Monday, February 2, 2009

For the love of words

Homage and The Singing Line

I teach writing because at a very young age, I fell in love with words. My family aside, this has been the truest love of my life, and I have remained faithful while richer and perhaps just a teensy bit arrogant about it, and oh so much poorer than I am now; through better and far, far worse times although right now pretty much has me whipped; through sickness of the body, mind, and soul, and in fair, good, and gleefully robust health.

No matter where I am in life or who is sharing my heart and home, some of my most satisfying moments are when I read truly good writing. Michael Chabon describing the evening light reflecting golden off of an empty window in "The Amazing Adventures of Kavalier and Clay. " Anne LaMott describing the perfect selfishness of a smart and angry adolescent girl in "Crooked Little Heart." Charlotte Bronte--exquisite Charlotte Bronte--giving life to plain Jane Eyre, the elphin orphan who became my role model for all that a strong woman can be.

Writers have shaped my soul; there is no other way to put it. They have taught me how to see beyond the transient to the enduring. They have given me great wanderlust. They have made me grateful for the smell of night, the cold light of winter, and the season of life "where late the sweet birds sang" (WS's Sonnet 73.)
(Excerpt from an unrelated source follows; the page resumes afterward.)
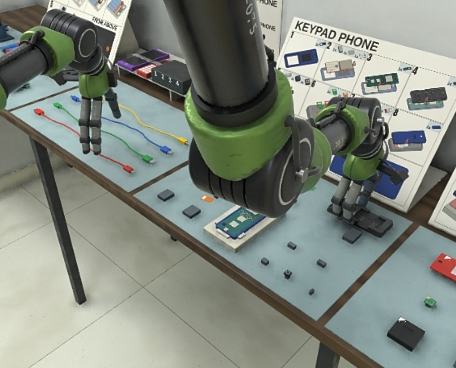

So I have tried, as a teacher and as a writer, to honor those gifts, those Faberge boxes of words, images, and ideas.

Paying homage is not always easy. While writing and revising (and revising, and revising, and revising) three books, a drawerful of short stories, essays, articles, and poems, I've spent hours staring at the paper or screen, my brain running through dozens of possibilities for a single word or phrase. I've written the same line nine different ways until my central nervous system said that it was note-perfect. When I hit that perfect note in a piece of writing, I can feel it throughout my body. It takes mindfullness, time, and hard work to hit it. And it is always worth the effort.

Edwin Markham, poet, scholar, and bibliophile of the late 1800's, once described another poet as having "the gift of the singing line." The singing line. Isn't that a singing line in itself? What a delicious way to phrase it.

So, my PCM 300 weekday college students, I am going to push you hard to have the patience and rigor to take apart your writing, sentence by sentence, word by word, until you know that you have done your very best. I am going to do my very best to make you acutely aware of concepts like parallel structure, active voice, and economy of line. And oh, those conventions--you know I am going to be merciless. In the process, I hope that you will learn to love your own words. This is a love affair worth persuing.